A “historic” amount of 26,000 million dollars: this is the sum that the Johnson & Johnson laboratory and three drug distributors accused of contributing to the opioid epidemic are willing to pay to end some 4,000 lawsuits in the United States.

J&J agreed to pay $ 5 billion over nine years, and U.S. distributors McKesson, Cardinal Health, and Amerisource Bergen, which supply 90% of the nation’s drugs, will pay $ 21 billion over 18 years, the state attorney general announced Wednesday. from New York, Letitia James, in a statement.
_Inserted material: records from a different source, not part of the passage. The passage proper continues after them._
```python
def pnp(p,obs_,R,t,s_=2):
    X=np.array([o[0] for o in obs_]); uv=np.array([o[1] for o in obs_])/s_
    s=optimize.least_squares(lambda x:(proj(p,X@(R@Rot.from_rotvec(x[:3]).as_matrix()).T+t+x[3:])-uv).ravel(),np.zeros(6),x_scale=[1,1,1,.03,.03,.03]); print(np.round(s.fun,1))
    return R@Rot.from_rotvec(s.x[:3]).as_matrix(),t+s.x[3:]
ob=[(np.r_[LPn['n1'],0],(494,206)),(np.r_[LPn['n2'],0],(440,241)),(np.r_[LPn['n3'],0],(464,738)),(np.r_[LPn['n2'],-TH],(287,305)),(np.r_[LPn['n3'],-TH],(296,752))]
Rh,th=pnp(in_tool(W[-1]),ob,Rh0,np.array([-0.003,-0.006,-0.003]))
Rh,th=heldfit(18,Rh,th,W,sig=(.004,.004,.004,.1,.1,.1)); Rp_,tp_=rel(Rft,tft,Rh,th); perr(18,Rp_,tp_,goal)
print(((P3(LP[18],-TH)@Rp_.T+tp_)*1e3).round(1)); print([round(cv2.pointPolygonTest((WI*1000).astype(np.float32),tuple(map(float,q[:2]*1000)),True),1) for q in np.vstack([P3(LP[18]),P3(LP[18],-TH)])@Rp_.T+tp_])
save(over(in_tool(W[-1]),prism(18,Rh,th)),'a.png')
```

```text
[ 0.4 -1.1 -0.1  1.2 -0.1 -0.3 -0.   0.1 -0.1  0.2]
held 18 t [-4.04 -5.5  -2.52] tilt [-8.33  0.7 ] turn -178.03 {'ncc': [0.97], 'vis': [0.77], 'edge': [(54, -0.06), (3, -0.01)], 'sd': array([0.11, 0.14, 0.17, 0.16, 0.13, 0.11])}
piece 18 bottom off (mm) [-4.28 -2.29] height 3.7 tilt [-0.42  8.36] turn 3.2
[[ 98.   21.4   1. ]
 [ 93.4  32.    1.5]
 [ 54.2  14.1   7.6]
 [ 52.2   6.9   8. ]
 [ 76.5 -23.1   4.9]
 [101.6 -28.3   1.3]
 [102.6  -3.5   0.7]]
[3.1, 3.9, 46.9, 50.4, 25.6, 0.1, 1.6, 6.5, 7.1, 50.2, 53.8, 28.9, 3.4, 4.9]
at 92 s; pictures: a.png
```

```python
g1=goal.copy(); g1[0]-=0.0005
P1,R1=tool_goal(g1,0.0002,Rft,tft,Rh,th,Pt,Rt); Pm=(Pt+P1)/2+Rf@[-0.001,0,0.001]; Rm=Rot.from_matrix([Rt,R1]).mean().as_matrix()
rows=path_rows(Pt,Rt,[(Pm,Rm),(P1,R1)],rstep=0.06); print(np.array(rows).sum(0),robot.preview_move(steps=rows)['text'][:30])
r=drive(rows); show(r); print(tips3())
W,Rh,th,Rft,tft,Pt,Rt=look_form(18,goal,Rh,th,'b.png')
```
With this “historic” agreement, the companies hope to bury some 4,000 lawsuits against them filed by many states in the country and local communities, and avoid lawsuits, said James, who held a press conference to explain the agreement with prosecutors from six other states. .

“Johnson & Johnson, McKesson, Cardinal Health, and Amerisource Bergen not only helped light the match, but they continued to fuel the fire of opiate addiction for more than two decades. Today, we hold them accountable and inject billions of dollars in communities across the country, “said the prosecutor.

The agreement also provides for changes in the pharmaceutical industry to end the epidemic and prevent a repeat.

Refusing to plead guilty, Johnson & Johnson will stop selling opiates nationally, and McKesson, Cardinal Health, and Amerisource Bergen “have finally agreed to coordinate and share their information with an independent monitor to ensure this fire does not yet spread. more, “James said.

– “People are dying” –

The agreement, which was classified as “historic” by the prosecutor, has already been approved by New York and six other states in the country (North Carolina, Connecticut, Delaware, Louisiana, Pennsylvania and Tennessee). But it still needs to get the go-ahead from other states within 30 days, and from numerous communities within 150 days.

“We want this money to reach our communities as quickly as possible, and to be the maximum amount possible, because people are dying, and we want to save lives,” said North Carolina Attorney Josh Stein, who hopes that more than 40 states sign the pledge.